Samedi, Emmanuel Macron a décrété la lutte contre les violences faites aux femmes "grande cause nationale du quinquennat". Le président de la République a ensuite affirmé que l’école aurait un rôle central dans cette action. Invité d’Europe 1 à la mi-journée, Jean-Michel Blanquer, qui s’était exprimé avant le chef de l’Etat à l’Elysée, a confirmé que le sujet serait pour lui une priorité. "Nous ne voulons plus être sur la défensive mais être offensive sur ce sujet", a assuré le ministre de l’Education nationale. "Au travers de la question du respect des femmes, nous avons la question du respect des valeurs de la République", a-t-il estimé.  

"Lutte contre le harcèlement". "Nous avons à l’école à faire beaucoup pour cela", a poursuivi Jean-Michel Blanquer, évoquant notamment "des temps spécifiques qui seront consacrés à cette question, avec des formules différentes selon les âges". Cette action "s’inclure dans notre campagne de lutte contre le harcèlement, de toutes les formes de harcèlement", a précisé le ministre.  

Interdire les smartphones au collège ?Jean-Michel Blanquer songe ainsi à interdire purement et simplement l’usage du smartphone en primaire et au collège. "C’est un sujet sur lequel je vais revenir dans les prochaines semaines.
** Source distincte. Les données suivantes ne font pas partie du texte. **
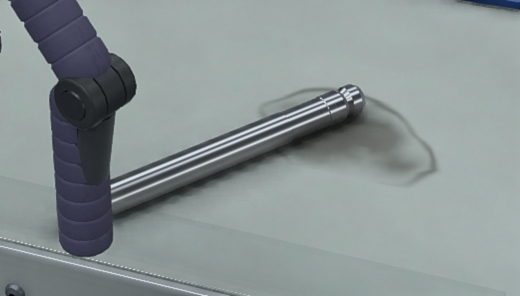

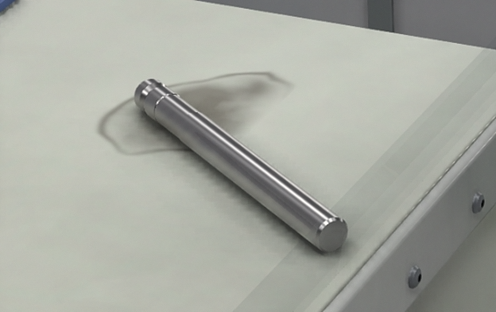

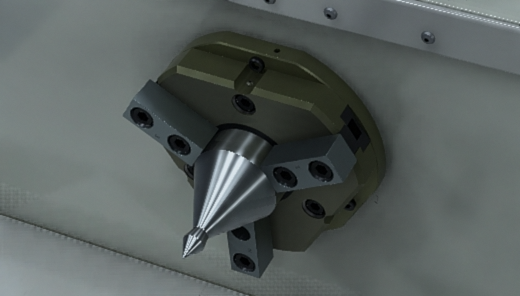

Et notre but est bien celui-là", a admis le ministre de l’Education nationale. "Avec des modalités qu’on précisera dans peu de temps. Mais c’est clairement notre objectif, aussi bien en primaire qu’au collège."

"La pornographie, un sujet gravissime". Cette lutte contre le smartphone s’inscrit en fait dans une lutte contre l’accès à la pornographie, "un suet gravissime", selon Jean-Michel Blanquer. "Aujourd’hui il y a un accès à la pornographie à des âges de plus en plus jeunes. Il est évident que nous devons agis sur ce point. Les pistes, c’est le travail avec des opérateurs du numérique, qui doit nous permettre à la source d’éviter qu’une telle chose soit possible. C’est aussi notre capacité à condamner ceux qui permettent que ceci arrive jusqu’aux yeux de nos enfants."